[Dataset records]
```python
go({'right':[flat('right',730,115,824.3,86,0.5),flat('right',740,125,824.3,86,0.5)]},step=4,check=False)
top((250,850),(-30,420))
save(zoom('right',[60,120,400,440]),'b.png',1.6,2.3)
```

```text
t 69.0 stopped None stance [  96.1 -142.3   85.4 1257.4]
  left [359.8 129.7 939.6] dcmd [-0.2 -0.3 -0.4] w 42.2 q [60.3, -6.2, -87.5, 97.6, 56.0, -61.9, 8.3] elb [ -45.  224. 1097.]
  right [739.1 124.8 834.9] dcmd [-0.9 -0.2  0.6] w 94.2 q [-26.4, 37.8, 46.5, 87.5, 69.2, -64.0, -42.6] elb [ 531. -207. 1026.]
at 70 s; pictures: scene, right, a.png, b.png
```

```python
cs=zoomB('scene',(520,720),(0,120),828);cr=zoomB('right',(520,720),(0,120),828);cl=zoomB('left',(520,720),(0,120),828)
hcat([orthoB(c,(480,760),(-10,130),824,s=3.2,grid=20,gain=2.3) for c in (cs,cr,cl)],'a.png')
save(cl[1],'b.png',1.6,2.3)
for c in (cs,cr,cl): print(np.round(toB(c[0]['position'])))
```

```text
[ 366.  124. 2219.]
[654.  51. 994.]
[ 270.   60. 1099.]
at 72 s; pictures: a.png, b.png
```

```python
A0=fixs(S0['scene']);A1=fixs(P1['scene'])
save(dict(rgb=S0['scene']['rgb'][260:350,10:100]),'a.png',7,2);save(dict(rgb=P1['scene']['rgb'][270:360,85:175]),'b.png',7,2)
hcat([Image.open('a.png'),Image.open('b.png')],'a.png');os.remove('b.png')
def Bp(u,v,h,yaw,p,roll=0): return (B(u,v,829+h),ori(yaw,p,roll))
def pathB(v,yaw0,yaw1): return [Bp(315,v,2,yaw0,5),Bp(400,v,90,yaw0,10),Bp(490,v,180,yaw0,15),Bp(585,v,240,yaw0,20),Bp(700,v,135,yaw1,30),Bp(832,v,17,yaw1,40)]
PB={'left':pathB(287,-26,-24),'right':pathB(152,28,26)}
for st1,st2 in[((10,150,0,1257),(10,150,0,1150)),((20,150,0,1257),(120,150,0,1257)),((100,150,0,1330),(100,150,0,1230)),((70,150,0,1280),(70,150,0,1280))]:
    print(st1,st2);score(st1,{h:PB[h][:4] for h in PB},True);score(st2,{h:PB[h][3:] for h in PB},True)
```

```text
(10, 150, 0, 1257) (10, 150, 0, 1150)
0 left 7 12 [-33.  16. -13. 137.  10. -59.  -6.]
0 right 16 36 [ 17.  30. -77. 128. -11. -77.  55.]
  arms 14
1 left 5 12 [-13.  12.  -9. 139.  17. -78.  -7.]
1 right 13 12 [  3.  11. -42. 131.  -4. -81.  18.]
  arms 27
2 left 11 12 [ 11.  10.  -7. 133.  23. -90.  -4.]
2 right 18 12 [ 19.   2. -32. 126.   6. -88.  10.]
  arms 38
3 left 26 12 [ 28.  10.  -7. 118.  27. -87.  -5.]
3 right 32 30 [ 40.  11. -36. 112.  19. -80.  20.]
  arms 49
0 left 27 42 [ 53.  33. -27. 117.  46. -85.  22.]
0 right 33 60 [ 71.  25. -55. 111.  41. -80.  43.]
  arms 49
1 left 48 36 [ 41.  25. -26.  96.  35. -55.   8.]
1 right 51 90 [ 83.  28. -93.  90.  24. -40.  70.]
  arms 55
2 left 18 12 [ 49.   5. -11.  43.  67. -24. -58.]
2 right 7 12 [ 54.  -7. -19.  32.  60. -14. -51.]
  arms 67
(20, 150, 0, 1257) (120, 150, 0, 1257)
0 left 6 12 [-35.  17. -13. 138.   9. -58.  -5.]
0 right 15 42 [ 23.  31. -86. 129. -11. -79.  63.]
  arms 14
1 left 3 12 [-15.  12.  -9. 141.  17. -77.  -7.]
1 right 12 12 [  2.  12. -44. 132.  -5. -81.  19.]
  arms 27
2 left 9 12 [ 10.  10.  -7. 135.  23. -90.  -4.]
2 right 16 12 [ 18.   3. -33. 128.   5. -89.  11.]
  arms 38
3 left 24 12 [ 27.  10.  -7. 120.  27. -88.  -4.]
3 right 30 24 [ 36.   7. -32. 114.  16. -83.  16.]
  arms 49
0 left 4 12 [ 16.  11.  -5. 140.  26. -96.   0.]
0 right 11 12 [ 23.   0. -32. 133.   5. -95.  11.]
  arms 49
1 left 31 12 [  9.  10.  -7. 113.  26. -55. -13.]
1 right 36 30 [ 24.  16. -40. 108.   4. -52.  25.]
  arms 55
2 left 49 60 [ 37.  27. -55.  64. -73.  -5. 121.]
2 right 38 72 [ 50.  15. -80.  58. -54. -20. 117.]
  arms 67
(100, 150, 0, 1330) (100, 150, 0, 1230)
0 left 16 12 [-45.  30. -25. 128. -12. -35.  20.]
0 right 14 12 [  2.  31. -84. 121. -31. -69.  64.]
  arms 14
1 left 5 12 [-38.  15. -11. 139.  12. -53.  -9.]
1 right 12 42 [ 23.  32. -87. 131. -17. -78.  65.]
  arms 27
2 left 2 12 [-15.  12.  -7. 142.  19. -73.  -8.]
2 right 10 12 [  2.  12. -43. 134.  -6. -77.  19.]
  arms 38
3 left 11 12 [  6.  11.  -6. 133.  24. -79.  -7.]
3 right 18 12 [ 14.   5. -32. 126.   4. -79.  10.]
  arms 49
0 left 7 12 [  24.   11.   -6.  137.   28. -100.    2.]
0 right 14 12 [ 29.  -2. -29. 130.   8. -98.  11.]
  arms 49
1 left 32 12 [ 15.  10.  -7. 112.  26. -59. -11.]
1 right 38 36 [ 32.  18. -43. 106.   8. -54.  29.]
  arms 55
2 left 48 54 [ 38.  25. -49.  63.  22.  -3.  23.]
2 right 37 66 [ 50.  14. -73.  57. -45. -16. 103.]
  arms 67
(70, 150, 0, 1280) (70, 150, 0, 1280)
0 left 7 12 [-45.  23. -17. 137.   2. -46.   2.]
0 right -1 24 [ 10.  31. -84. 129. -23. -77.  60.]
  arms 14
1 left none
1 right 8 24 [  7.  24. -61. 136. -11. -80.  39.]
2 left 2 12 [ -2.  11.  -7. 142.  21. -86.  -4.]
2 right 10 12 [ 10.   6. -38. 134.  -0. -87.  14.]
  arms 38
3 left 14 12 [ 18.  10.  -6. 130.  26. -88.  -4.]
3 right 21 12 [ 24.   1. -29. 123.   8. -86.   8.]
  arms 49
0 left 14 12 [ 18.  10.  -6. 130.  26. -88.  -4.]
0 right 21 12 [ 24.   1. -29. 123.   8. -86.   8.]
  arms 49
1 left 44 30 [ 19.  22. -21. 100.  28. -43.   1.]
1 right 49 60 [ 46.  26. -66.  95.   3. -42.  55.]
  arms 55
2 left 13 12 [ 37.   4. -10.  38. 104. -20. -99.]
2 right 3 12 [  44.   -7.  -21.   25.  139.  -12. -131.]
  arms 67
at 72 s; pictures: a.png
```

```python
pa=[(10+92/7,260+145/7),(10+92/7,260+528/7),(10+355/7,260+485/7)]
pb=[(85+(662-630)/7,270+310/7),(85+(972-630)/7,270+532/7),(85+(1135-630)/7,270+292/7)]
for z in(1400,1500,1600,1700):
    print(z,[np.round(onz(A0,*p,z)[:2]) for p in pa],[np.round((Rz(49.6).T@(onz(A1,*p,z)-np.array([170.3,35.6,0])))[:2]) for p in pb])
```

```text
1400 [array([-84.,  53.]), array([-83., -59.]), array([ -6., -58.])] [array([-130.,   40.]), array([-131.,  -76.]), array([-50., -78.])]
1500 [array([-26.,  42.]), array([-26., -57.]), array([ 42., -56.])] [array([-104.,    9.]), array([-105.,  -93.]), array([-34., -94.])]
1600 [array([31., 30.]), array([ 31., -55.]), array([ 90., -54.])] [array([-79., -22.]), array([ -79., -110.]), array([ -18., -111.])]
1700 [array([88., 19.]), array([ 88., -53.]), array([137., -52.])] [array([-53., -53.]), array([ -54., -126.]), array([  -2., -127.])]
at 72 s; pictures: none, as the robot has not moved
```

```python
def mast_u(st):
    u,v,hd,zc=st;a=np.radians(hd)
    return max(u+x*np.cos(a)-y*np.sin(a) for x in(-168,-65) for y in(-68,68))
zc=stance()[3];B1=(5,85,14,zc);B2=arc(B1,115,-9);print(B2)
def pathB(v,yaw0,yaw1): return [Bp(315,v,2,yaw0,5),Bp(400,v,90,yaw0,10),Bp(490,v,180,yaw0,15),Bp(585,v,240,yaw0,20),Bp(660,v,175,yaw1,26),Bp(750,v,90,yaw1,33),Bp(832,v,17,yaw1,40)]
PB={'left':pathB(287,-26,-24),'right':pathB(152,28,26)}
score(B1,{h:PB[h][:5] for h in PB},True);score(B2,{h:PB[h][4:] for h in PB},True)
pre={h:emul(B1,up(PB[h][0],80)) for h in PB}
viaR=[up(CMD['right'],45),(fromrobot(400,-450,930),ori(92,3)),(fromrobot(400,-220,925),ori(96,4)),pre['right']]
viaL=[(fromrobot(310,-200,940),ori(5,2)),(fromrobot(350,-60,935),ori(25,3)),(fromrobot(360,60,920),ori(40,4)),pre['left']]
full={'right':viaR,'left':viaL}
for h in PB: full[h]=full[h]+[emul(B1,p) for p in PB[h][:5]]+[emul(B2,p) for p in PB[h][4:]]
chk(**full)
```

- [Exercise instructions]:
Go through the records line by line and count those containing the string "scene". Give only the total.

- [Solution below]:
4